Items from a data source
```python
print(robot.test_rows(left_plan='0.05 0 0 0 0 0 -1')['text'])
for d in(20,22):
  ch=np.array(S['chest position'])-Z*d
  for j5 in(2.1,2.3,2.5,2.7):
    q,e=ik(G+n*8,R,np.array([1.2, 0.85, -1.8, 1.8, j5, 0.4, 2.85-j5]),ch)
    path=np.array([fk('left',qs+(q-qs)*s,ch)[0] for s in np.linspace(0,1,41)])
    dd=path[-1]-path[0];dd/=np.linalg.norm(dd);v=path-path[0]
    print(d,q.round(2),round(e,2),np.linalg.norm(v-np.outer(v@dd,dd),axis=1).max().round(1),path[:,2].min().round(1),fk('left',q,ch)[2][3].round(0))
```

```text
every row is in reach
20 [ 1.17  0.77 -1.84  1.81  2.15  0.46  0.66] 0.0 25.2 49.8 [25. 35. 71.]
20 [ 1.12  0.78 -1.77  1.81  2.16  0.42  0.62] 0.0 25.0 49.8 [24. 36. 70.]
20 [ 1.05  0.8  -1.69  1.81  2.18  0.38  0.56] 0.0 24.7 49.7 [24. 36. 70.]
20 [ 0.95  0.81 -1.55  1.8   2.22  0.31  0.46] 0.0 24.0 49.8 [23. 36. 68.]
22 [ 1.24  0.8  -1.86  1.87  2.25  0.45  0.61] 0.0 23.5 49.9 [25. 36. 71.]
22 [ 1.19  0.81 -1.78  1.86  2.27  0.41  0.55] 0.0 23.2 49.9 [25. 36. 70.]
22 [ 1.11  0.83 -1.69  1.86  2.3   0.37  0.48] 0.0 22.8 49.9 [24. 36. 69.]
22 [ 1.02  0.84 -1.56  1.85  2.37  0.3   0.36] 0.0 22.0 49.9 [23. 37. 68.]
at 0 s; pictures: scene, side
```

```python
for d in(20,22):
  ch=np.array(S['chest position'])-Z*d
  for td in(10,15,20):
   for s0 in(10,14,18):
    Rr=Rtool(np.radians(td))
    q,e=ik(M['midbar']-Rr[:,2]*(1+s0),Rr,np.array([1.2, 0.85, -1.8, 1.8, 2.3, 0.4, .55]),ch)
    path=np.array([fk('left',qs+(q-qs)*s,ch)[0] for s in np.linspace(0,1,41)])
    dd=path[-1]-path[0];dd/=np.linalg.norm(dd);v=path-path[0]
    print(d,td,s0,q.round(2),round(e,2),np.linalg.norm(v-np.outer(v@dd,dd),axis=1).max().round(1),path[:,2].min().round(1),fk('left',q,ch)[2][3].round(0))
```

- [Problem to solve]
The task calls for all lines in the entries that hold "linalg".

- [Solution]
    dd=path[-1]-path[0];dd/=np.linalg.norm(dd);v=path-path[0]
    print(d,q.round(2),round(e,2),np.linalg.norm(v-np.outer(v@dd,dd),axis=1).max().round(1),path[:,2].min().round(1),fk('left',q,ch)[2][3].round(0))
    dd=path[-1]-path[0];dd/=np.linalg.norm(dd);v=path-path[0]
    print(d,td,s0,q.round(2),round(e,2),np.linalg.norm(v-np.outer(v@dd,dd),axis=1).max().round(1),path[:,2].min().round(1),fk('left',q,ch)[2][3].round(0))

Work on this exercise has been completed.